Bergeson et al performed a study using cadaveric thoracic spine sections to evaluate the errors made when novice resident surgeons place thoracic pedicle screws and also to determine how many specimens need to be instrumented to assure an improvement in accuracy.10 A total of 297 pedicles were instrumented in 149 vertebrae. There was an overall technical error rate of 29%; 26% of these errors were critical (defined as a cortical breach of >2mm). The technical error rate decreased with the number of times the residents performed the procedure and with seniority of the resident. The authors of this study employed robust study methods, including direct observation and measurement, but it was compromised by small numbers (three candidates), no control group and no assessment of transfer of skills to the operating theatre.
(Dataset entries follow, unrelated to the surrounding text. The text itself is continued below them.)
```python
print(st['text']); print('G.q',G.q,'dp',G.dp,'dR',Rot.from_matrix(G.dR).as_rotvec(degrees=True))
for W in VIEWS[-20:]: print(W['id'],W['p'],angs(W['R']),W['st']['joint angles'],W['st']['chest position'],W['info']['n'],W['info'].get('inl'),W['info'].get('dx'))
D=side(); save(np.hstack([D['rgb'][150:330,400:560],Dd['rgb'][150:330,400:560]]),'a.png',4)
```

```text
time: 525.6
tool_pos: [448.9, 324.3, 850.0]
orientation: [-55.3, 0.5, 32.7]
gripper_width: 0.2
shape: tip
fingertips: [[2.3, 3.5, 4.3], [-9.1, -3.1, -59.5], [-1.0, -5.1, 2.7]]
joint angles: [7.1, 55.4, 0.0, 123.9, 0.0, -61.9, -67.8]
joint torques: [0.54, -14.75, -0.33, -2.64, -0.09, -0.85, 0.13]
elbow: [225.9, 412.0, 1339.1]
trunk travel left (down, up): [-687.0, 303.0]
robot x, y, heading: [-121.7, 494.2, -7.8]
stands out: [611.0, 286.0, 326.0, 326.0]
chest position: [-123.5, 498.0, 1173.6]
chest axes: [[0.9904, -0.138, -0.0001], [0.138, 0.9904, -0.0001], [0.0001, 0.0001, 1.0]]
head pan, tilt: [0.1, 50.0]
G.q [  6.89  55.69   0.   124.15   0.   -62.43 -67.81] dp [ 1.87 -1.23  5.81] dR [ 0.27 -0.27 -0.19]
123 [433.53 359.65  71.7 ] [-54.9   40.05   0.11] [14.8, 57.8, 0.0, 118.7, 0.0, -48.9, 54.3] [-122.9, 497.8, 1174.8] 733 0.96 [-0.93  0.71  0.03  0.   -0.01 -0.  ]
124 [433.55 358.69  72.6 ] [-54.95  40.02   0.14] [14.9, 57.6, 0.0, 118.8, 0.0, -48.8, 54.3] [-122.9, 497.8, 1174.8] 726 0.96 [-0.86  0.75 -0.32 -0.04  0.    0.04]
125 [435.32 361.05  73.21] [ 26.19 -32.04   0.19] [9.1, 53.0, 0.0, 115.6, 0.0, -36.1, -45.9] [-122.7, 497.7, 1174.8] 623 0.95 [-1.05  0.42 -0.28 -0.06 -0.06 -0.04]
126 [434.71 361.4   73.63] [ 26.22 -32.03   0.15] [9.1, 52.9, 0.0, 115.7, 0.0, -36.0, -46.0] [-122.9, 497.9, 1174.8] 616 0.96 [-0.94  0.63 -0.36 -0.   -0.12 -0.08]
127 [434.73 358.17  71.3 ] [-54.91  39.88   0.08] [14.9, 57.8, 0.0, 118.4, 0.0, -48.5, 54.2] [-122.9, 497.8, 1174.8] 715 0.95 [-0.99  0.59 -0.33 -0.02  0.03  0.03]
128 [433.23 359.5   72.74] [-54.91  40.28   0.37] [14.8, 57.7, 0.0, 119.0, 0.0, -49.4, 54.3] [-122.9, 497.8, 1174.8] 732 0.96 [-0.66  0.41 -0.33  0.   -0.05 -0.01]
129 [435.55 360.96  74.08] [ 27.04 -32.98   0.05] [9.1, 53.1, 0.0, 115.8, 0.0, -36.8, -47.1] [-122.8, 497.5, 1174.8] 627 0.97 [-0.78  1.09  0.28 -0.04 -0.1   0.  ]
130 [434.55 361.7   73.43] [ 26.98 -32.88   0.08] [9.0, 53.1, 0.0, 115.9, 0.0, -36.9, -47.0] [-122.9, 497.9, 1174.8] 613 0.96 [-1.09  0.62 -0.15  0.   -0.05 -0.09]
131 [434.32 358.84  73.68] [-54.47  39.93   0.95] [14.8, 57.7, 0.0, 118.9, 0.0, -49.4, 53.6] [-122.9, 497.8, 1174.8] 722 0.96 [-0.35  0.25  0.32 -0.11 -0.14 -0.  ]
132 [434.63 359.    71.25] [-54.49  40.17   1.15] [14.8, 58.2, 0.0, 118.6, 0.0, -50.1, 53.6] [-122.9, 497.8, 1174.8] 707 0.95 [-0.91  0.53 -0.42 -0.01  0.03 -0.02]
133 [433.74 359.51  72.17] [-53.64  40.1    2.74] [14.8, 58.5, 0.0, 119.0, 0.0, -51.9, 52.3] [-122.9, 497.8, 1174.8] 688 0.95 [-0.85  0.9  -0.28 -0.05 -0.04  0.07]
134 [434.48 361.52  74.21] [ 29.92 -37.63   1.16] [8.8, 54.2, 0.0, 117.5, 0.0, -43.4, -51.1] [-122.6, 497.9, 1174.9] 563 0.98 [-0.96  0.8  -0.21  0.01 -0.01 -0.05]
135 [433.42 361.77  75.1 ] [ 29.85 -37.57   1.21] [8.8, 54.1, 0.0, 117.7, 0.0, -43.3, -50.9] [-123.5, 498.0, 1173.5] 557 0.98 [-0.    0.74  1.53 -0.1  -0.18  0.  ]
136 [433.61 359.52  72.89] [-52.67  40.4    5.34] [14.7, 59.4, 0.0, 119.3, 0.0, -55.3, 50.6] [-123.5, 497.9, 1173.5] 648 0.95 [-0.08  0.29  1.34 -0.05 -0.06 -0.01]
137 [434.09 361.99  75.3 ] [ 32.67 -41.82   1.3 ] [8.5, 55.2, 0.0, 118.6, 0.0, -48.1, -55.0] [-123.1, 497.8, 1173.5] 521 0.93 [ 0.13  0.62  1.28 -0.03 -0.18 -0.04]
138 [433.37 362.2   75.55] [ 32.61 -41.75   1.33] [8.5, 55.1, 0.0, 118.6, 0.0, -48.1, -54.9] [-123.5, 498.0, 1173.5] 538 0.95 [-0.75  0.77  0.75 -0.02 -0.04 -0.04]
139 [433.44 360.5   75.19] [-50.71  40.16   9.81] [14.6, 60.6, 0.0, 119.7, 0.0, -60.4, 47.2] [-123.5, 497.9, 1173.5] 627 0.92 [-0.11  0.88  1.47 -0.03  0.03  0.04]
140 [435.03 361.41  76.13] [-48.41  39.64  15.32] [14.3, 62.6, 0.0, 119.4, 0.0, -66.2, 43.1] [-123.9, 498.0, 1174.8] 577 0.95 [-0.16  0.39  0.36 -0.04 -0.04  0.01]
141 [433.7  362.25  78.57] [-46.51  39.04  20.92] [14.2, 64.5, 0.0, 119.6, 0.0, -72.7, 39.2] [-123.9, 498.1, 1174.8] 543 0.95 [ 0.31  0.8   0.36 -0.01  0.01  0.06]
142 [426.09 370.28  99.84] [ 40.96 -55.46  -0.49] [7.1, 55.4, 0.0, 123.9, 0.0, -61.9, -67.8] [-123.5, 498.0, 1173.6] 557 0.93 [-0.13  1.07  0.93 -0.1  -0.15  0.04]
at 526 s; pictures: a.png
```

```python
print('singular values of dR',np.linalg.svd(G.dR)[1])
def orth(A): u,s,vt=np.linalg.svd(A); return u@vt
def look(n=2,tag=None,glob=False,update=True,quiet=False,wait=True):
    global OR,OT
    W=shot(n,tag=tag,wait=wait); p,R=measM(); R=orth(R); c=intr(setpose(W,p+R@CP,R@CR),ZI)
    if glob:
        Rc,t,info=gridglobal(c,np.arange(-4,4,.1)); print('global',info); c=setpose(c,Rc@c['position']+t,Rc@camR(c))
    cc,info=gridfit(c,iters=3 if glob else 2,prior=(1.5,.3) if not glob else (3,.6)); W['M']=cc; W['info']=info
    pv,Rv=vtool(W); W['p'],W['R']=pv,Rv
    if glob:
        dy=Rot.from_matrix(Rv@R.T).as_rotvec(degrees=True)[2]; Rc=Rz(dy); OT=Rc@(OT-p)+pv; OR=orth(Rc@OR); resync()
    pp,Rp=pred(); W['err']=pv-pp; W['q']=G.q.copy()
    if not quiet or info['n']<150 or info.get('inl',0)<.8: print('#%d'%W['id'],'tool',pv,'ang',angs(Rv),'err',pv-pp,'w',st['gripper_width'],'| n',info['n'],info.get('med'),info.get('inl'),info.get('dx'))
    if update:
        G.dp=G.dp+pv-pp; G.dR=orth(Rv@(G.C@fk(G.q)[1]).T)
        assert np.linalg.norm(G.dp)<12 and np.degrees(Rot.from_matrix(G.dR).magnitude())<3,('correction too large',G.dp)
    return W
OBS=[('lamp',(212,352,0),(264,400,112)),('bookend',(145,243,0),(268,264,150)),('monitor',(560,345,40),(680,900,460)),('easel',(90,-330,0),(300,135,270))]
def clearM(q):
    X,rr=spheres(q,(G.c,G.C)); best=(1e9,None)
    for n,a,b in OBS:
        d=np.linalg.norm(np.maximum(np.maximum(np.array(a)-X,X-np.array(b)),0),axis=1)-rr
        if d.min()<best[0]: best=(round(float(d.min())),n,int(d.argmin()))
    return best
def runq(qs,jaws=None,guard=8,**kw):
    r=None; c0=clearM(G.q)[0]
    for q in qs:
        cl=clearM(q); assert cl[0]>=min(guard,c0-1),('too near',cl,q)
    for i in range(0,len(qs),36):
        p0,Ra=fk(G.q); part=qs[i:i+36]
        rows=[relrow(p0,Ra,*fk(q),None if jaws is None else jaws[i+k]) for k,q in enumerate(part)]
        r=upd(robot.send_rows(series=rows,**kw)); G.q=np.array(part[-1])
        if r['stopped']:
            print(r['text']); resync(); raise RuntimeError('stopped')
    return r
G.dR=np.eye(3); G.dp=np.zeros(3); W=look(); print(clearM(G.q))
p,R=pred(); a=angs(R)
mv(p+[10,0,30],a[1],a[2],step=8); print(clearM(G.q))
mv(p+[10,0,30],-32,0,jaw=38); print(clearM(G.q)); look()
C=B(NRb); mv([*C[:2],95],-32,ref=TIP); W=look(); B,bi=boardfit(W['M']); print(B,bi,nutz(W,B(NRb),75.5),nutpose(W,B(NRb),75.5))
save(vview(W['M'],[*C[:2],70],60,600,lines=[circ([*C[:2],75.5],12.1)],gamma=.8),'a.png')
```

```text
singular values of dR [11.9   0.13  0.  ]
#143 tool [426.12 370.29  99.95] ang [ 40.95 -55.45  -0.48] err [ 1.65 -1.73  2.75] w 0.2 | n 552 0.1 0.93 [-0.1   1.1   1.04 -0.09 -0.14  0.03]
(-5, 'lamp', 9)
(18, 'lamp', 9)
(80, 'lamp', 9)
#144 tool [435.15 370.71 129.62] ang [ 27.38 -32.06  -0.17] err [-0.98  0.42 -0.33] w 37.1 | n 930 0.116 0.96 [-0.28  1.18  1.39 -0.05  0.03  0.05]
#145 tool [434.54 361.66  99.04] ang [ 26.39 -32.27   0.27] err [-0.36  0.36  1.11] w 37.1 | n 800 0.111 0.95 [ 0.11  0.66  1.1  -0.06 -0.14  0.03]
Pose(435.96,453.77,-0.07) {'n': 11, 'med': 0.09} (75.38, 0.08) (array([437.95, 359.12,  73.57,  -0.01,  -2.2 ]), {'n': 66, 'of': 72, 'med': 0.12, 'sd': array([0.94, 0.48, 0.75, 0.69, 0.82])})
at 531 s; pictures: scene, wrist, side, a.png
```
Rowland and Kleinert evaluated a cadaveric workshop for endoscopic carpal tunnel release.11 Twelve fellows in hand surgery were given individualised instruction in the technique and then performed the surgery on cadavers. A surgeon who had not performed the procedure then dissected the specimen and assessed the adequacy of the carpal tunnel release and the number of operative errors. An incomplete release of the carpal tunnel was found in 9 of the 24 specimens and there were 4 complications. The numbers are too small to make any assessment of whether repetition of the procedure improved the completion rate and reduced the error rate. This study does, however, highlight the difficulties in using an endoscopic technique and also makes a case for practising this particular technique in the workshop before attempting it on a live patient.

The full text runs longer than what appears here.